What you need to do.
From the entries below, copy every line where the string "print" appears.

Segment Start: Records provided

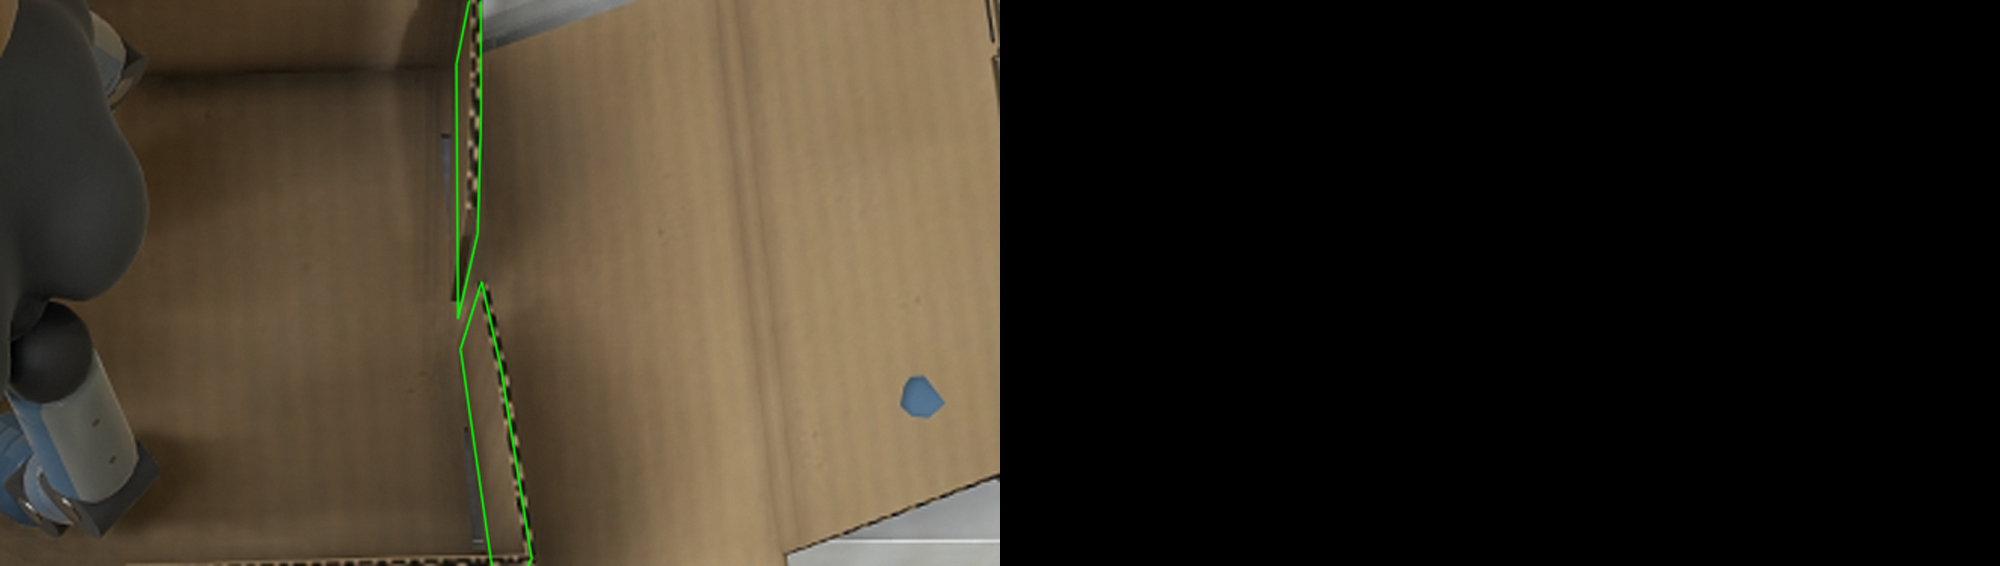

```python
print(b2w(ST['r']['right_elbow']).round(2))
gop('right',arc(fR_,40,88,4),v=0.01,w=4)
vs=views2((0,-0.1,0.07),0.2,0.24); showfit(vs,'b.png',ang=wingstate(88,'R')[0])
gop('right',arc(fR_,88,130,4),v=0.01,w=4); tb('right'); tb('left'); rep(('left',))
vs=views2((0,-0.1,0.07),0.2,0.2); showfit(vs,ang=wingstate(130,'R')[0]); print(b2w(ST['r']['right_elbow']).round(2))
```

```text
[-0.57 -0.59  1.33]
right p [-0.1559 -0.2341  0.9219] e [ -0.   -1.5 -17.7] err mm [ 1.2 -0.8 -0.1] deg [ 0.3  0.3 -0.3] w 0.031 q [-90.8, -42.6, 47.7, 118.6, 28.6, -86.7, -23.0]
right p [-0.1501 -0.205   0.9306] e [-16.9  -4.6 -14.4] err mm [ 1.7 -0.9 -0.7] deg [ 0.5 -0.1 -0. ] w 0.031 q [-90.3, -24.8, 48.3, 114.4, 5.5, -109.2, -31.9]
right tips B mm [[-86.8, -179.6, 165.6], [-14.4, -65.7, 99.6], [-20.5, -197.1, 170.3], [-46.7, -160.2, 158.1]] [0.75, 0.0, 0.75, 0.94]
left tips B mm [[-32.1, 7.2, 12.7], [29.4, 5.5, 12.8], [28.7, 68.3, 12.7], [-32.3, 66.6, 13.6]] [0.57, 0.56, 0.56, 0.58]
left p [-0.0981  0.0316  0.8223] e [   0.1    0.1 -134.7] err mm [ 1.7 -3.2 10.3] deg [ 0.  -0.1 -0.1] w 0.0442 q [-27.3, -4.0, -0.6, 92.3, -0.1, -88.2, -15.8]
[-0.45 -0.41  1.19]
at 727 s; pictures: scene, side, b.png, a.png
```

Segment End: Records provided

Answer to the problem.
print(b2w(ST['r']['right_elbow']).round(2))
vs=views2((0,-0.1,0.07),0.2,0.2); showfit(vs,ang=wingstate(130,'R')[0]); print(b2w(ST['r']['right_elbow']).round(2))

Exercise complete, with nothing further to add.